Feier und Oldtimer-Rundfahrt zum 25. Jubiläum des Altenheims Perthes-Haus

Münster. 25 Jahre Perthes-Altenheim waren am Sonntag auch Anlass zur Feier vieler Dienstjubiläen. „Wir haben bei der Gründung 1988 gemeinsam angefangen“, erzählt Heike Rischmüller, stellvertretende Leiterin der Einrichtung des Perthes-Werkes in der Wienburgstraße.
Mit ihr ehrte das Perthes-Werk die ehrenamtliche Mitarbeiterin Barbara Michel, Haustechniker Thomas Weiberger und aus der Pflege Birgit Scheper und Bärbel Berkemeier.

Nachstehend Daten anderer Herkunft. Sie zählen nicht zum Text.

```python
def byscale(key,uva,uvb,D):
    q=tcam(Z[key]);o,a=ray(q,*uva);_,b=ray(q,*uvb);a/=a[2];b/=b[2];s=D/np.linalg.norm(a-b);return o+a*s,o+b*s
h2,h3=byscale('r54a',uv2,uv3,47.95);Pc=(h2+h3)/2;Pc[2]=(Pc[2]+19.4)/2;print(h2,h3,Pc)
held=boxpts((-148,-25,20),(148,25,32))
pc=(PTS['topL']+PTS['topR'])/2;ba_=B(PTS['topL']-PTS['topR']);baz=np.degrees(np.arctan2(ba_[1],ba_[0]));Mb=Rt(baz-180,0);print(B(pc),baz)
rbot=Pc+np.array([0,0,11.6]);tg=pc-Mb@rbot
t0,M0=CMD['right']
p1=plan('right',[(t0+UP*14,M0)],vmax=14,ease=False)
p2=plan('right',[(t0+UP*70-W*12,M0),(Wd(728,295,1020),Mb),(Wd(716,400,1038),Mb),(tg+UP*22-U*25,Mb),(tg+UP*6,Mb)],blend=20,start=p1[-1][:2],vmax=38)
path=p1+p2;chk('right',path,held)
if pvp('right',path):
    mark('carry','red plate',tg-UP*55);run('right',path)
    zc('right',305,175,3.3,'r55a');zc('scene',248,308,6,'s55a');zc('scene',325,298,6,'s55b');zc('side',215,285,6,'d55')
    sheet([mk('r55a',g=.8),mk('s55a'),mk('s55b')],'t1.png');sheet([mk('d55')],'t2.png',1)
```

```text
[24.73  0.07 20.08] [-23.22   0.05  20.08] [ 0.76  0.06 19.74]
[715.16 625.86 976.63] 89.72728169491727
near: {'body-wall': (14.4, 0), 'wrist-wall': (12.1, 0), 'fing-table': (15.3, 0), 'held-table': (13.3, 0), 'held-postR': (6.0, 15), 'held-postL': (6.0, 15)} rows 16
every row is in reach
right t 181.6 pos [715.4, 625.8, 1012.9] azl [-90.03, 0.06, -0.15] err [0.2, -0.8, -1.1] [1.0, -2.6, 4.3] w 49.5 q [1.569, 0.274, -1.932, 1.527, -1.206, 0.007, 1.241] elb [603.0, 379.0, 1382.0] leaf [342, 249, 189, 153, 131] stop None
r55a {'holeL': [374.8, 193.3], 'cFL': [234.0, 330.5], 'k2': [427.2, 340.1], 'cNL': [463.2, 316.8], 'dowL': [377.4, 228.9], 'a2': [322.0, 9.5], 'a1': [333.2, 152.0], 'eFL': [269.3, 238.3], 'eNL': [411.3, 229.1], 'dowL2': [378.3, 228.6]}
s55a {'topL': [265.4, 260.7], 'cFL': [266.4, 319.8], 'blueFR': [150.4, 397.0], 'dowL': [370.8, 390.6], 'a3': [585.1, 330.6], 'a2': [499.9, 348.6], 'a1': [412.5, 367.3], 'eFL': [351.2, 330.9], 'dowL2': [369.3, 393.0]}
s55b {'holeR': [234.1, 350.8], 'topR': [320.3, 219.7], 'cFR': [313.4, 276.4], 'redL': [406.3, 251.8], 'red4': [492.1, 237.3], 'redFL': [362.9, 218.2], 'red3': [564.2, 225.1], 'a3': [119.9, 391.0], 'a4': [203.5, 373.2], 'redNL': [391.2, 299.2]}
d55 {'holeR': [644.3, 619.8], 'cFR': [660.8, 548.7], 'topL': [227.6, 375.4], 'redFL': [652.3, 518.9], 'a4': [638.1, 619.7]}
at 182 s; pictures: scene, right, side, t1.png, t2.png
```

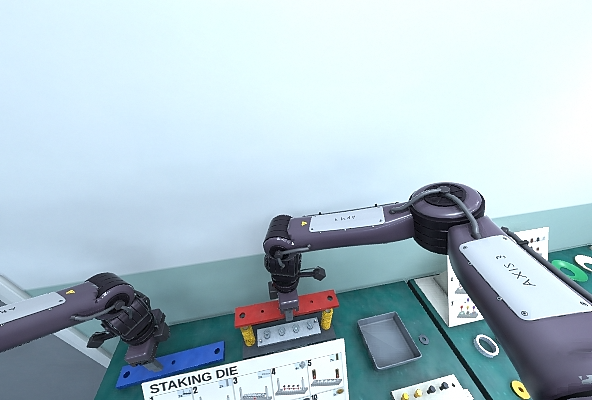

Den festlichen Jubiläums-Gottesdienst zelebrierte im Festsaal des Verwaltungsgebäudes des Perthes-Werks Dr. Werner M. Ruschke, Pfarrer und Vorstandsvorsitzender des evangelischen Perthes-Werks, ein Träger diakonischer Einrichtungen. Die Predigt galt der Jahreslosung: „Wir haben hier keine bleibende Stadt, sondern die zukünftige suchen wir“. Grußworte gab es von  Bürgermeisterin Wendela-Beate Vilhjalmsson, Angela Humburg von Pfarrgemeinderat der Kreuzgemeinde und von Superintendentin Meike Friedrichs.
Ehrenamtliche und Angestellte im diakonischen Dienst erhalten das Goldene-Krone-Kreuz zum 25. Dienstjubiläum. Die Kollekte geht an den Verein Herzenswünsche und an Flutopfer.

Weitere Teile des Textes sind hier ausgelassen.